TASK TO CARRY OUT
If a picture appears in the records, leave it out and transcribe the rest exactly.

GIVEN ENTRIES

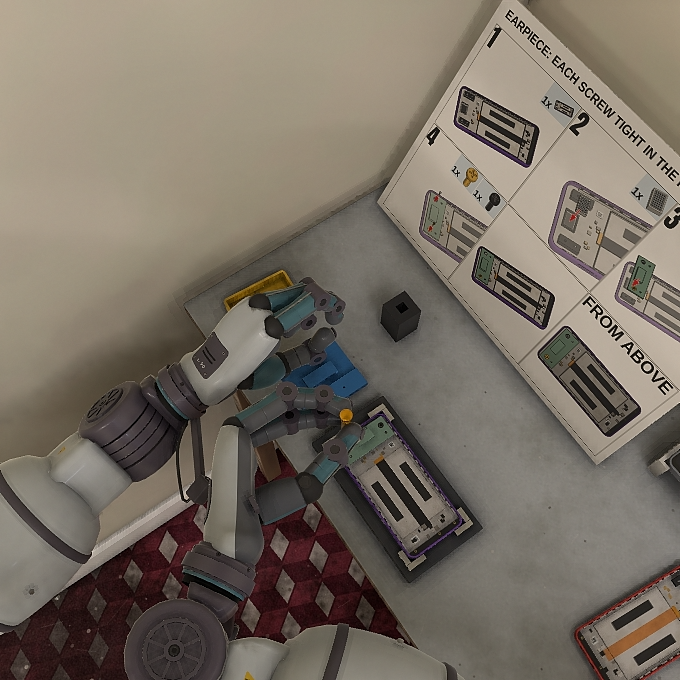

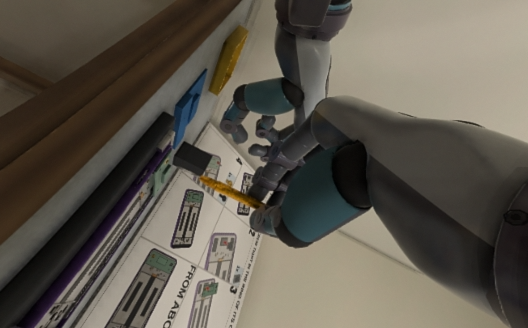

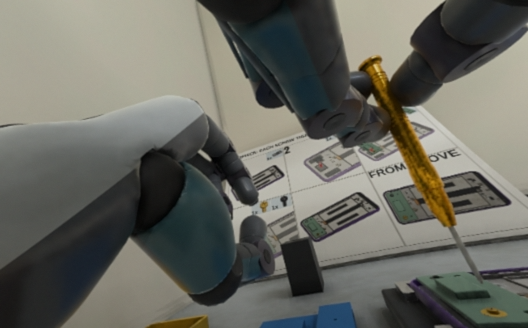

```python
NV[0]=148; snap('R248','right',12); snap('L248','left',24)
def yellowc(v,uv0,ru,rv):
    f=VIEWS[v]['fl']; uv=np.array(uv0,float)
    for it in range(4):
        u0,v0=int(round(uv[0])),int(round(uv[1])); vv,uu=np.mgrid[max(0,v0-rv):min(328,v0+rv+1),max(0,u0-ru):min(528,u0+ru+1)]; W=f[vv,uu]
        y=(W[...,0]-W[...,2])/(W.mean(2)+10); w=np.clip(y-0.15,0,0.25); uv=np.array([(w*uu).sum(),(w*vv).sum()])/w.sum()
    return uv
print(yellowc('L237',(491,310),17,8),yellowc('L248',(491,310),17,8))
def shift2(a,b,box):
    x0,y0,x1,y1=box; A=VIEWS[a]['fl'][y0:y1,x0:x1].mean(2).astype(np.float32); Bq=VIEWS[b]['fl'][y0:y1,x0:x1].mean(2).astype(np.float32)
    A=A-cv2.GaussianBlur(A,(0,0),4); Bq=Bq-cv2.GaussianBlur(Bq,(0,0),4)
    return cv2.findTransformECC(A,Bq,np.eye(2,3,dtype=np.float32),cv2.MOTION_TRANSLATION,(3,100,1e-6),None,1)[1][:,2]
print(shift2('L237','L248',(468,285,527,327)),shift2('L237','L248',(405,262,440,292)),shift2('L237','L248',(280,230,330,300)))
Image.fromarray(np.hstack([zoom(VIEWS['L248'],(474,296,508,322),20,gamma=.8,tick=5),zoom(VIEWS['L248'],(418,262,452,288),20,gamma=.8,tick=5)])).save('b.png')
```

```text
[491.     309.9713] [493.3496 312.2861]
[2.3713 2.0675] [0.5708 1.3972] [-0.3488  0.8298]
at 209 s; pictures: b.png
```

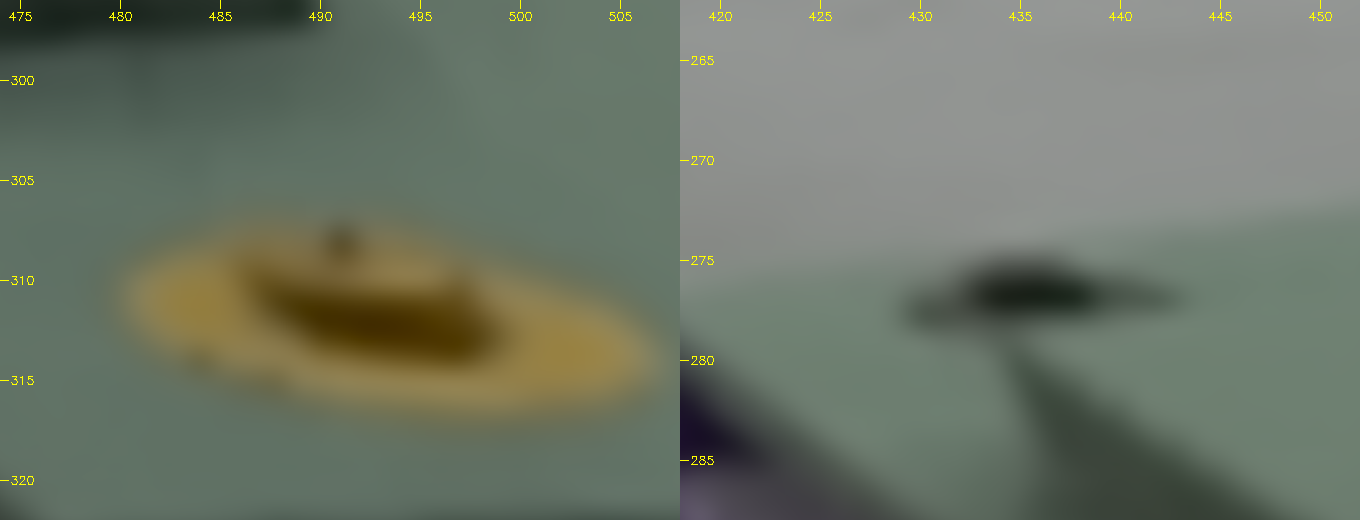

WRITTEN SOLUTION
```python
NV[0]=148; snap('R248','right',12); snap('L248','left',24)
def yellowc(v,uv0,ru,rv):
    f=VIEWS[v]['fl']; uv=np.array(uv0,float)
    for it in range(4):
        u0,v0=int(round(uv[0])),int(round(uv[1])); vv,uu=np.mgrid[max(0,v0-rv):min(328,v0+rv+1),max(0,u0-ru):min(528,u0+ru+1)]; W=f[vv,uu]
        y=(W[...,0]-W[...,2])/(W.mean(2)+10); w=np.clip(y-0.15,0,0.25); uv=np.array([(w*uu).sum(),(w*vv).sum()])/w.sum()
    return uv
print(yellowc('L237',(491,310),17,8),yellowc('L248',(491,310),17,8))
def shift2(a,b,box):
    x0,y0,x1,y1=box; A=VIEWS[a]['fl'][y0:y1,x0:x1].mean(2).astype(np.float32); Bq=VIEWS[b]['fl'][y0:y1,x0:x1].mean(2).astype(np.float32)
    A=A-cv2.GaussianBlur(A,(0,0),4); Bq=Bq-cv2.GaussianBlur(Bq,(0,0),4)
    return cv2.findTransformECC(A,Bq,np.eye(2,3,dtype=np.float32),cv2.MOTION_TRANSLATION,(3,100,1e-6),None,1)[1][:,2]
print(shift2('L237','L248',(468,285,527,327)),shift2('L237','L248',(405,262,440,292)),shift2('L237','L248',(280,230,330,300)))
Image.fromarray(np.hstack([zoom(VIEWS['L248'],(474,296,508,322),20,gamma=.8,tick=5),zoom(VIEWS['L248'],(418,262,452,288),20,gamma=.8,tick=5)])).save('b.png')
```

```text
[491.     309.9713] [493.3496 312.2861]
[2.3713 2.0675] [0.5708 1.3972] [-0.3488  0.8298]
at 209 s; pictures: b.png
```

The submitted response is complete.